NATIONAL

Arrests of illegals up 500 percent in Colo., Utah, Wyo.
By DEBORAH FRAZIER
Scripps-McClatchy Western Service
January 22, 2001

DENVER - Arrests of illegal aliens increased by more than 500 percent last year in a three-state area - Colorado, Utah and Wyoming - after more federal agents were put in the field.

Five Quick Response Teams were added in rural Colorado by the Immigration and Naturalization Service in October 1999. The move swelled the number of alien workers arrested in the INS's Denver district that includes all three states.

In 1999, the INS arrested 920 aliens in the three states. Last year, the number of arrests jumped to 5,276, including 4,167 by the response teams.

"It's impressive, especially when you think about how small the offices are," said Joseph Greene, INS regional director.

There are 50 INS agents on the teams, including detention officers - all part of a $21 million national quick response program.

The bulk of the arrests stemmed from Colorado State Patrol officers making routine stops for bad brake lights, accidents, broken-down vehicles and traffic violations and finding the vehicle full of smugglers and illegal aliens.

In past years, the patrol and citizens complained that the INS had a catch-and-release program because most illegal aliens were released and only the smugglers were arrested.

With the new response teams, patrol officers who find cars, vans and trucks loaded with undocumented workers call the INS, and the nearest office takes over.

"We assume the amount of smuggling has remained constant, but we didn't have the resources out there to catch as many before," said John Torres, assistant district director for the INS in Denver.

Throughout the 1999-2000 fiscal year, law enforcement officers called on the INS teams in 1,376 cases involving 307 loads of aliens smuggled into the U.S., Greene said.

"We're seeing smaller loads, an average of eight people a load," Greene said. "I remember the days of smuggling people in railroad boxcars and 18-wheelers.

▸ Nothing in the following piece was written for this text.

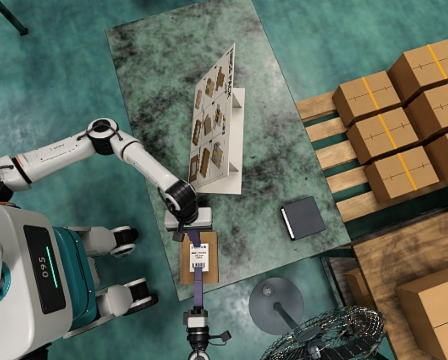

They may be cutting down because we're out there now, and there's less of a loss when we do catch them."

Many cases resulted from accidents.

"Most of the smugglers' vehicles are unsafe, so we feel we've been more effective in saving lives: those of the undocumented workers and other drivers," Torres said.

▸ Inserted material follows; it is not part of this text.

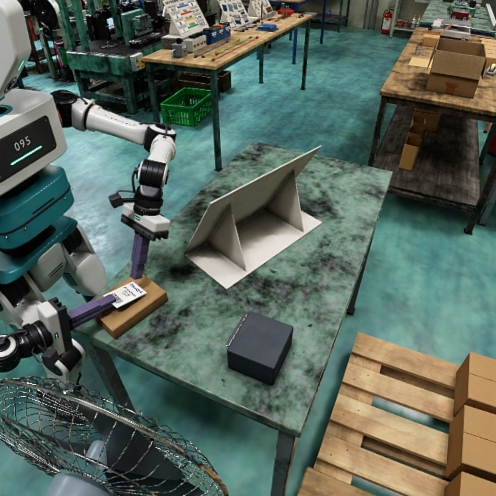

Colorado has long been a major conduit for smugglers, Greene said, and became more so as the INS focused on the Mexican border in Texas and California and the routes through Arizona and New Mexico.

The response team agents and Greene emphasize prosecution of the smugglers who have little regard for their human cargo.

"They're callous, cold-hearted, greedy criminals that lock undocumented workers in the back of vans and rental trucks for days without water, food or sanitation," he said.

Greene said that more than 1,000 cases were referred to prosecutors nationwide in 2000 for charges related to alien smuggling, including 22 cases involving federal criminal charges.

Greene said one sign that the INS efforts were denting the lucrative smuggling industry was that the cost of being smuggled is going up.

"It used to be under $1,000. Now it's creeping up over $1,500," he said. "Maybe it's a sign that the smugglers have to cover more losses."


(Deborah Frazier writes for the Denver Rocky Mountain News.)